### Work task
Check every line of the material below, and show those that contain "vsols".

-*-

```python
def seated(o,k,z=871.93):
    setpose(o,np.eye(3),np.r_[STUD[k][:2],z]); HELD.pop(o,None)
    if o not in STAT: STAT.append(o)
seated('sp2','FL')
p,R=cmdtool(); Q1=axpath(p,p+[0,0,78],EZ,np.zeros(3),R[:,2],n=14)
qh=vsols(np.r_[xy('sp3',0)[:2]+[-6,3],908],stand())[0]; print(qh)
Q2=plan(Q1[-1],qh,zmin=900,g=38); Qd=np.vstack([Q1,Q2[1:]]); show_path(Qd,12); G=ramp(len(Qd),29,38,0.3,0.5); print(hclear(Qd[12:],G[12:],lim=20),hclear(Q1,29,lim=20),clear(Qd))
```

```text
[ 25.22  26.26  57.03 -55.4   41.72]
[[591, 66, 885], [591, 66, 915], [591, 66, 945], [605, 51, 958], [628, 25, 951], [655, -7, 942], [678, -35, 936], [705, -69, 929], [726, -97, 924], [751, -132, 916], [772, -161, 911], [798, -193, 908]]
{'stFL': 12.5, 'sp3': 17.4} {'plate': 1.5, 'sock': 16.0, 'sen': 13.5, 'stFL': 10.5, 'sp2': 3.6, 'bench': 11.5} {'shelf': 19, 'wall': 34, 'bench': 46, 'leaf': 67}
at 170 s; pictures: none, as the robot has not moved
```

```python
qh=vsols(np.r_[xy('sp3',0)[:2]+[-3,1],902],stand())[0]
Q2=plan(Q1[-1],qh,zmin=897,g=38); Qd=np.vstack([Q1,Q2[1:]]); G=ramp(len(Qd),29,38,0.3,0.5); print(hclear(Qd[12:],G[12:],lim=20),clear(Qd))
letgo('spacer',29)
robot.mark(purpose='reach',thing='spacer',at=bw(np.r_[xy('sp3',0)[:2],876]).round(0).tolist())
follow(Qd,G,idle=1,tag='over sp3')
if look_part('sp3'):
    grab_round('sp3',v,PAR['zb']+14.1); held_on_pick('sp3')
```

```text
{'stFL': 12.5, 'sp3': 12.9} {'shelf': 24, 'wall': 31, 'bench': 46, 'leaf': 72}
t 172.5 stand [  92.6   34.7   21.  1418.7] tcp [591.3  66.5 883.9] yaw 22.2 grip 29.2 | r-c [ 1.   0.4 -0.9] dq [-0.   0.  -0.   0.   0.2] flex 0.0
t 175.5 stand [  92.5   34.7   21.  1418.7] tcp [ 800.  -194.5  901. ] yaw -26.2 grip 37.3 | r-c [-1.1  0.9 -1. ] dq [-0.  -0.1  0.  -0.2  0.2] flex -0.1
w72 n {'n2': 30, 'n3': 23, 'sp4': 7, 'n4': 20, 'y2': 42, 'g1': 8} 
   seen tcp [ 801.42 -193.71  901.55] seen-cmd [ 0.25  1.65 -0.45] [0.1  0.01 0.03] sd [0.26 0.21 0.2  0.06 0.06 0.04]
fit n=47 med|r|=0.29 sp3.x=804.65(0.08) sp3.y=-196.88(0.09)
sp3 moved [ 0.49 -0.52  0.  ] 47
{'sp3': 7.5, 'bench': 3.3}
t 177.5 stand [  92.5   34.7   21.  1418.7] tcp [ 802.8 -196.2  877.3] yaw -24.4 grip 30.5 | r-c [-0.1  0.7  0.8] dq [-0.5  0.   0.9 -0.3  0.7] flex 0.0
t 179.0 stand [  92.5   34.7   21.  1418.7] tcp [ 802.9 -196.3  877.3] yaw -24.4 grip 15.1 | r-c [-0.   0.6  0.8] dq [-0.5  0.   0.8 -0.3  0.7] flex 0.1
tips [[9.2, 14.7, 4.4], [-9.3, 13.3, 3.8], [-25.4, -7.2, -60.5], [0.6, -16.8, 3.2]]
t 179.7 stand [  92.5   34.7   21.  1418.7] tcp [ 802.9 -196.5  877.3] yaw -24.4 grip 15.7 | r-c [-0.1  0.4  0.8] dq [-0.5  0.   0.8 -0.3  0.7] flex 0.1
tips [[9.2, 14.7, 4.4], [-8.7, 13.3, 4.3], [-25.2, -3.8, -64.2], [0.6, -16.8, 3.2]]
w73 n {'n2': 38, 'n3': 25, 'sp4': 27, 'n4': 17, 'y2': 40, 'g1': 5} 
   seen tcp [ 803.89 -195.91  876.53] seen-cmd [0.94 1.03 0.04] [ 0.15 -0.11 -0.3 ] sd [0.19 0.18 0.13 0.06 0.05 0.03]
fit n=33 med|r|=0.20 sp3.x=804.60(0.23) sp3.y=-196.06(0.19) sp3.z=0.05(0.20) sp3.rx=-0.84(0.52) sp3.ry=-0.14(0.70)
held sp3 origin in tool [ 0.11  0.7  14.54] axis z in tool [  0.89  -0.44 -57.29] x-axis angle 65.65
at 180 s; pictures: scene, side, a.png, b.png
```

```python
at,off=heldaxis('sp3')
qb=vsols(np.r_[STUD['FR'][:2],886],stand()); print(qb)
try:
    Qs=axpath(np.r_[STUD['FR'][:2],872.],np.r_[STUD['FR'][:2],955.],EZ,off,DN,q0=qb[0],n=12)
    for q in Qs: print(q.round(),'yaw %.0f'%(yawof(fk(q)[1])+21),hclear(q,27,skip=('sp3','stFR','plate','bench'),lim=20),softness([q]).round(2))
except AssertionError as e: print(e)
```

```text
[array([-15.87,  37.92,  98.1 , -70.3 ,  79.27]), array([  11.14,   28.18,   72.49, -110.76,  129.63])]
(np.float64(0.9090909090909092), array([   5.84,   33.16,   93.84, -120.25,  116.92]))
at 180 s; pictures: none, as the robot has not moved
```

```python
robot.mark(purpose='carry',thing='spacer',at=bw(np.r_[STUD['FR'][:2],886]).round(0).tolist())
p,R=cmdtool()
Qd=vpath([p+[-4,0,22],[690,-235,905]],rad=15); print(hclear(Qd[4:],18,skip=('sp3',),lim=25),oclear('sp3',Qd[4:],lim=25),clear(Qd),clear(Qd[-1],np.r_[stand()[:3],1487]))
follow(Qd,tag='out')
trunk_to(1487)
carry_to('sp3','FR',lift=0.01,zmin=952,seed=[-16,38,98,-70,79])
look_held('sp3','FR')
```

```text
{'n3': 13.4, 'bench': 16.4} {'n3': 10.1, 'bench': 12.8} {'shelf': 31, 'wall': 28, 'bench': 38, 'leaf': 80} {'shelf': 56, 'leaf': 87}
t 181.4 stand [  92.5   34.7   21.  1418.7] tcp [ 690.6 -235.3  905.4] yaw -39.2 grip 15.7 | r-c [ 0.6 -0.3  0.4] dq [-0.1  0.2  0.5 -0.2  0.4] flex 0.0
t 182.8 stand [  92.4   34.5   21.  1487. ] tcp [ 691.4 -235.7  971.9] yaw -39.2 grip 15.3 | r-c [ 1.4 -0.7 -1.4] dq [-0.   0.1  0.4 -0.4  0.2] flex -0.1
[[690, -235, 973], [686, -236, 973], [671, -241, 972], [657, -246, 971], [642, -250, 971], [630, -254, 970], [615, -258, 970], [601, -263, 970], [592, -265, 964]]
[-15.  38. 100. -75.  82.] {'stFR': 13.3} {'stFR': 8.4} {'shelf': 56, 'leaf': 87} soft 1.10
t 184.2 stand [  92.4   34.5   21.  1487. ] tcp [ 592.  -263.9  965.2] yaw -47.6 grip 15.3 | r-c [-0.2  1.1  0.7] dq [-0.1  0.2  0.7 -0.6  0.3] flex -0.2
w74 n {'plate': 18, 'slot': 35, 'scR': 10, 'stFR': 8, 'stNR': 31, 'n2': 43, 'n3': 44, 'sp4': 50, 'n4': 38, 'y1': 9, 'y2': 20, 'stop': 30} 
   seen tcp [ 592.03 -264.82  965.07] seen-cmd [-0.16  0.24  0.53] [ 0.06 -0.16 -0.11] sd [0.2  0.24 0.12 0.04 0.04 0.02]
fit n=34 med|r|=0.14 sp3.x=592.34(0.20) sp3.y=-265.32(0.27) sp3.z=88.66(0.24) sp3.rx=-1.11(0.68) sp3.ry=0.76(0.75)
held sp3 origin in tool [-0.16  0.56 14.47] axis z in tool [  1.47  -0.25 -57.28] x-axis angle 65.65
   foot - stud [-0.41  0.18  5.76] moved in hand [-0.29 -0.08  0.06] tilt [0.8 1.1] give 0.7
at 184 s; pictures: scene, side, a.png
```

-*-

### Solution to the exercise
qh=vsols(np.r_[xy('sp3',0)[:2]+[-6,3],908],stand())[0]; print(qh)
qh=vsols(np.r_[xy('sp3',0)[:2]+[-3,1],902],stand())[0]
qb=vsols(np.r_[STUD['FR'][:2],886],stand()); print(qb)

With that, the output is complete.